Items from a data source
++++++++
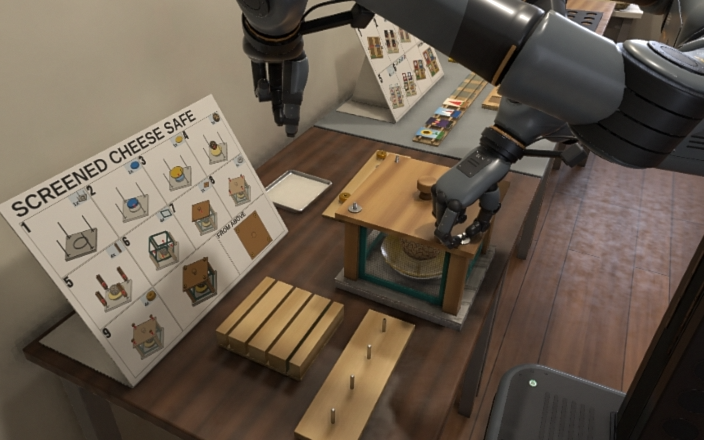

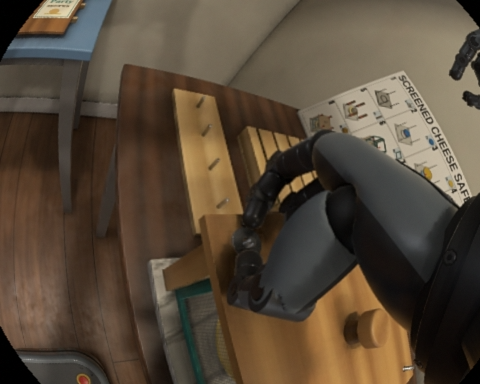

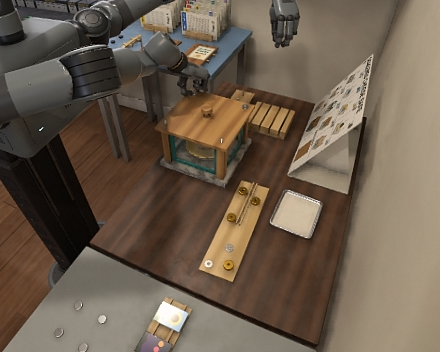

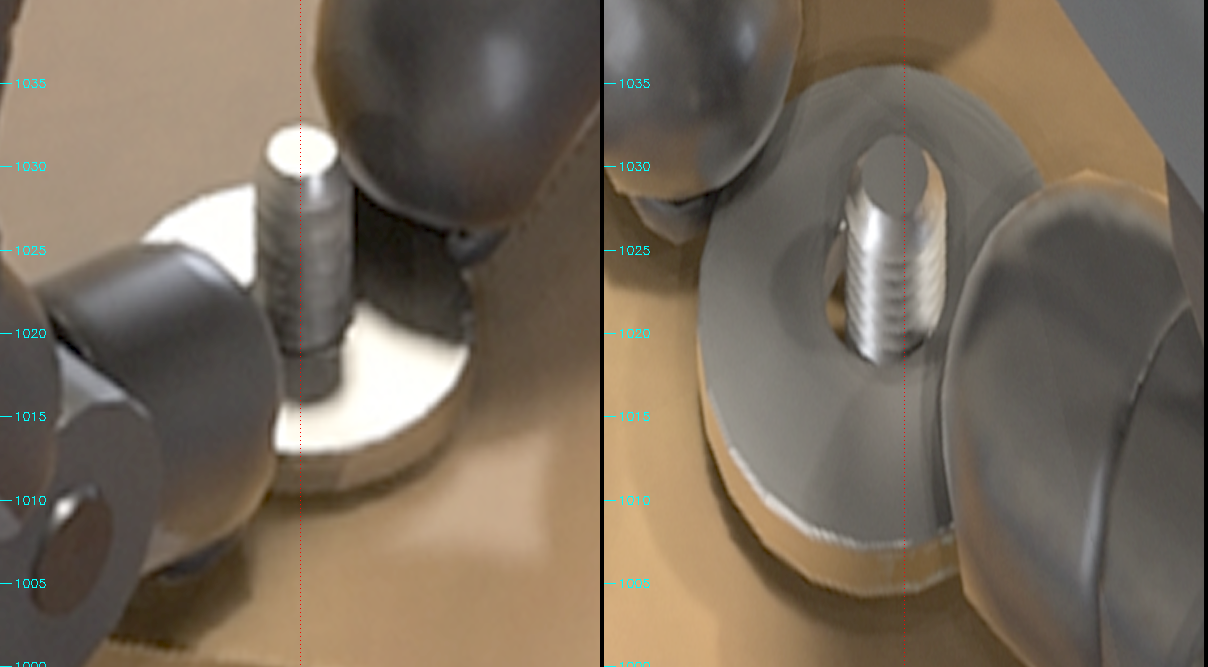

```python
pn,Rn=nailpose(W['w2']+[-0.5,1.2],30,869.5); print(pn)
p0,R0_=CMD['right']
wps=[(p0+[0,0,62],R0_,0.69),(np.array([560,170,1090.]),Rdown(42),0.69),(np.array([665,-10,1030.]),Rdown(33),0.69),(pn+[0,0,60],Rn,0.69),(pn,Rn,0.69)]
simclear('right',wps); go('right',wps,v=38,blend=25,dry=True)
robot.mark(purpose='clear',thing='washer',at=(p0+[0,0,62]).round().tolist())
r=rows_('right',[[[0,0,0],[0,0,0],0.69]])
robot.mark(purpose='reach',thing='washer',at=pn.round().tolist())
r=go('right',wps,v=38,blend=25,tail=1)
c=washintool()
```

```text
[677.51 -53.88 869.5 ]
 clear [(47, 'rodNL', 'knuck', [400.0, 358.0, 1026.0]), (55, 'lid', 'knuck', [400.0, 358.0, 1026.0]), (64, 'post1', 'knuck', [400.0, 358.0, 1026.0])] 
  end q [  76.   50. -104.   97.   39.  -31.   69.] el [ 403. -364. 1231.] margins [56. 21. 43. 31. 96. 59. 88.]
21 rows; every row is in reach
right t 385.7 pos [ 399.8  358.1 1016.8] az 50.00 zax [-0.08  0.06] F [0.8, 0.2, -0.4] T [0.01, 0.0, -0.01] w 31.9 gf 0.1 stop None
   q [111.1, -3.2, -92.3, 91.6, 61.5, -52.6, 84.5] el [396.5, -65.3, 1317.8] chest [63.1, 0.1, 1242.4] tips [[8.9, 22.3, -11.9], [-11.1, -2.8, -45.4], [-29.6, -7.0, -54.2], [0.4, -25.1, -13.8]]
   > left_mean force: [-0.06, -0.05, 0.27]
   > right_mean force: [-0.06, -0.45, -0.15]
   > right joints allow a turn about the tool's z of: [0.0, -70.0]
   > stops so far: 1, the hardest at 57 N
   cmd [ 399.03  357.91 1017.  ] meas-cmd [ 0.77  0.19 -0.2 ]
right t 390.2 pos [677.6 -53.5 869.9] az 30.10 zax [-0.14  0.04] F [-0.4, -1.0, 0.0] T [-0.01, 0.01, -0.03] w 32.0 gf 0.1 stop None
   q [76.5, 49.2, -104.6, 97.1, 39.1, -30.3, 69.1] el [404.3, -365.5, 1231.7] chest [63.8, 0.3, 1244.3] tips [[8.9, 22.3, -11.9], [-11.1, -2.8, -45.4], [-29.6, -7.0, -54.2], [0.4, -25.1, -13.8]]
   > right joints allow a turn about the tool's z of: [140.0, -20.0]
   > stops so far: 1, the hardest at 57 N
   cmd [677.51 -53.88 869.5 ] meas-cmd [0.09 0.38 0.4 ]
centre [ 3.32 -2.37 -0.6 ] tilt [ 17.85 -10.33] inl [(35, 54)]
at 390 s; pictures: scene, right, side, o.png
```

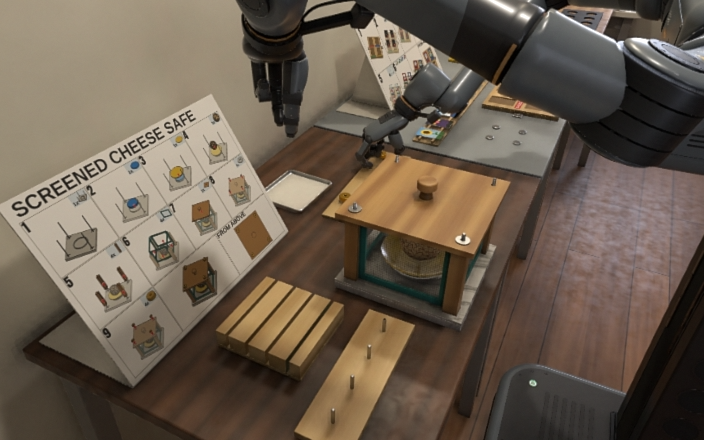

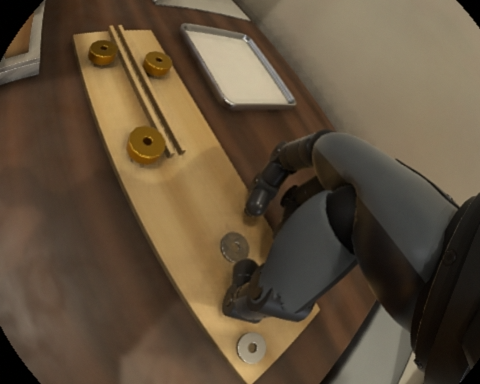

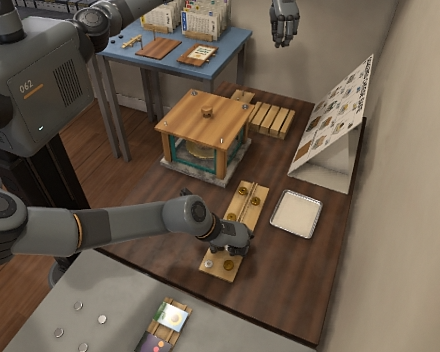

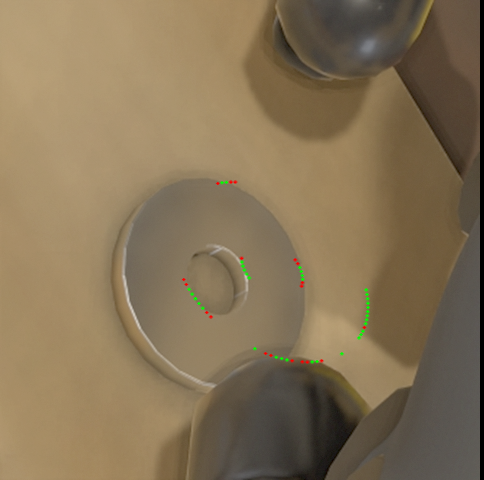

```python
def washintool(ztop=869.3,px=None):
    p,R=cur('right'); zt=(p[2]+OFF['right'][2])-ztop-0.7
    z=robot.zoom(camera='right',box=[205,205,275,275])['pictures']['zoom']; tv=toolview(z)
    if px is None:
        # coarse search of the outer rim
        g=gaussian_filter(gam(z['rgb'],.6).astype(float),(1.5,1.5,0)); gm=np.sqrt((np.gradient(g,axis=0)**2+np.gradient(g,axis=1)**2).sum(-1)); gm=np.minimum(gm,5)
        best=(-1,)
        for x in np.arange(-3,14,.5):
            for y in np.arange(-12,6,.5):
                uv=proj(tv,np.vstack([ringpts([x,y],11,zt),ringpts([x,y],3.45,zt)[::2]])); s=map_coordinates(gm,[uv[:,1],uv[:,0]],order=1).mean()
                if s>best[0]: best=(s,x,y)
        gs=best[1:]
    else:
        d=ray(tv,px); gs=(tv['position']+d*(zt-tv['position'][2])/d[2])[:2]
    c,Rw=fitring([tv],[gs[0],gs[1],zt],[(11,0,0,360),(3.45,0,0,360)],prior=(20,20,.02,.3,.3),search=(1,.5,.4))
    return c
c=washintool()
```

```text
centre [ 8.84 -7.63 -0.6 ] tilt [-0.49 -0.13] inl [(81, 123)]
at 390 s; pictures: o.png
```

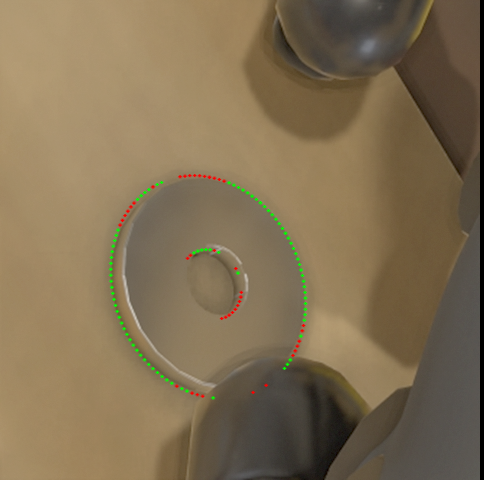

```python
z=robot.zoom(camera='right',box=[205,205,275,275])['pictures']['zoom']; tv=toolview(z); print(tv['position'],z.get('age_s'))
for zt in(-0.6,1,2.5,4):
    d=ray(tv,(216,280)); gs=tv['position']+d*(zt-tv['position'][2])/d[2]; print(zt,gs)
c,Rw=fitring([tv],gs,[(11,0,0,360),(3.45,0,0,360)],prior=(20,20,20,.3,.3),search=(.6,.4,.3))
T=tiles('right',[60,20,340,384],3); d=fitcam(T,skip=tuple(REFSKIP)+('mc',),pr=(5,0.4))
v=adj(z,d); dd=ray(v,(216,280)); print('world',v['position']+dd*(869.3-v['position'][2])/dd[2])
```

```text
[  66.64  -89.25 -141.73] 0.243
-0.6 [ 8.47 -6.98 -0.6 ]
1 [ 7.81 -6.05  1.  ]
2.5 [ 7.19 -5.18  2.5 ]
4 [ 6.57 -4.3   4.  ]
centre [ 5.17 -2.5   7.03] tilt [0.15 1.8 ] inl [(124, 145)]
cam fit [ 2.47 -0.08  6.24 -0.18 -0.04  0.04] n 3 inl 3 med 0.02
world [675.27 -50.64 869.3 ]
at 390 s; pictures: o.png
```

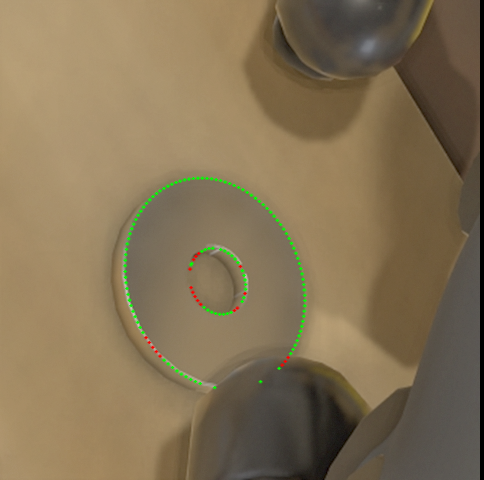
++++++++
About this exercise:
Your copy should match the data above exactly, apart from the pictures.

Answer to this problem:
```python
pn,Rn=nailpose(W['w2']+[-0.5,1.2],30,869.5); print(pn)
p0,R0_=CMD['right']
wps=[(p0+[0,0,62],R0_,0.69),(np.array([560,170,1090.]),Rdown(42),0.69),(np.array([665,-10,1030.]),Rdown(33),0.69),(pn+[0,0,60],Rn,0.69),(pn,Rn,0.69)]
simclear('right',wps); go('right',wps,v=38,blend=25,dry=True)
robot.mark(purpose='clear',thing='washer',at=(p0+[0,0,62]).round().tolist())
r=rows_('right',[[[0,0,0],[0,0,0],0.69]])
robot.mark(purpose='reach',thing='washer',at=pn.round().tolist())
r=go('right',wps,v=38,blend=25,tail=1)
c=washintool()
```

```text
[677.51 -53.88 869.5 ]
 clear [(47, 'rodNL', 'knuck', [400.0, 358.0, 1026.0]), (55, 'lid', 'knuck', [400.0, 358.0, 1026.0]), (64, 'post1', 'knuck', [400.0, 358.0, 1026.0])] 
  end q [  76.   50. -104.   97.   39.  -31.   69.] el [ 403. -364. 1231.] margins [56. 21. 43. 31. 96. 59. 88.]
21 rows; every row is in reach
right t 385.7 pos [ 399.8  358.1 1016.8] az 50.00 zax [-0.08  0.06] F [0.8, 0.2, -0.4] T [0.01, 0.0, -0.01] w 31.9 gf 0.1 stop None
   q [111.1, -3.2, -92.3, 91.6, 61.5, -52.6, 84.5] el [396.5, -65.3, 1317.8] chest [63.1, 0.1, 1242.4] tips [[8.9, 22.3, -11.9], [-11.1, -2.8, -45.4], [-29.6, -7.0, -54.2], [0.4, -25.1, -13.8]]
   > left_mean force: [-0.06, -0.05, 0.27]
   > right_mean force: [-0.06, -0.45, -0.15]
   > right joints allow a turn about the tool's z of: [0.0, -70.0]
   > stops so far: 1, the hardest at 57 N
   cmd [ 399.03  357.91 1017.  ] meas-cmd [ 0.77  0.19 -0.2 ]
right t 390.2 pos [677.6 -53.5 869.9] az 30.10 zax [-0.14  0.04] F [-0.4, -1.0, 0.0] T [-0.01, 0.01, -0.03] w 32.0 gf 0.1 stop None
   q [76.5, 49.2, -104.6, 97.1, 39.1, -30.3, 69.1] el [404.3, -365.5, 1231.7] chest [63.8, 0.3, 1244.3] tips [[8.9, 22.3, -11.9], [-11.1, -2.8, -45.4], [-29.6, -7.0, -54.2], [0.4, -25.1, -13.8]]
   > right joints allow a turn about the tool's z of: [140.0, -20.0]
   > stops so far: 1, the hardest at 57 N
   cmd [677.51 -53.88 869.5 ] meas-cmd [0.09 0.38 0.4 ]
centre [ 3.32 -2.37 -0.6 ] tilt [ 17.85 -10.33] inl [(35, 54)]
at 390 s; pictures: scene, right, side, o.png
```





```python
def washintool(ztop=869.3,px=None):
    p,R=cur('right'); zt=(p[2]+OFF['right'][2])-ztop-0.7
    z=robot.zoom(camera='right',box=[205,205,275,275])['pictures']['zoom']; tv=toolview(z)
    if px is None:
        # coarse search of the outer rim
        g=gaussian_filter(gam(z['rgb'],.6).astype(float),(1.5,1.5,0)); gm=np.sqrt((np.gradient(g,axis=0)**2+np.gradient(g,axis=1)**2).sum(-1)); gm=np.minimum(gm,5)
        best=(-1,)
        for x in np.arange(-3,14,.5):
            for y in np.arange(-12,6,.5):
                uv=proj(tv,np.vstack([ringpts([x,y],11,zt),ringpts([x,y],3.45,zt)[::2]])); s=map_coordinates(gm,[uv[:,1],uv[:,0]],order=1).mean()
                if s>best[0]: best=(s,x,y)
        gs=best[1:]
    else:
        d=ray(tv,px); gs=(tv['position']+d*(zt-tv['position'][2])/d[2])[:2]
    c,Rw=fitring([tv],[gs[0],gs[1],zt],[(11,0,0,360),(3.45,0,0,360)],prior=(20,20,.02,.3,.3),search=(1,.5,.4))
    return c
c=washintool()
```

```text
centre [ 8.84 -7.63 -0.6 ] tilt [-0.49 -0.13] inl [(81, 123)]
at 390 s; pictures: o.png
```


```python
z=robot.zoom(camera='right',box=[205,205,275,275])['pictures']['zoom']; tv=toolview(z); print(tv['position'],z.get('age_s'))
for zt in(-0.6,1,2.5,4):
    d=ray(tv,(216,280)); gs=tv['position']+d*(zt-tv['position'][2])/d[2]; print(zt,gs)
c,Rw=fitring([tv],gs,[(11,0,0,360),(3.45,0,0,360)],prior=(20,20,20,.3,.3),search=(.6,.4,.3))
T=tiles('right',[60,20,340,384],3); d=fitcam(T,skip=tuple(REFSKIP)+('mc',),pr=(5,0.4))
v=adj(z,d); dd=ray(v,(216,280)); print('world',v['position']+dd*(869.3-v['position'][2])/dd[2])
```

```text
[  66.64  -89.25 -141.73] 0.243
-0.6 [ 8.47 -6.98 -0.6 ]
1 [ 7.81 -6.05  1.  ]
2.5 [ 7.19 -5.18  2.5 ]
4 [ 6.57 -4.3   4.  ]
centre [ 5.17 -2.5   7.03] tilt [0.15 1.8 ] inl [(124, 145)]
cam fit [ 2.47 -0.08  6.24 -0.18 -0.04  0.04] n 3 inl 3 med 0.02
world [675.27 -50.64 869.3 ]
at 390 s; pictures: o.png
```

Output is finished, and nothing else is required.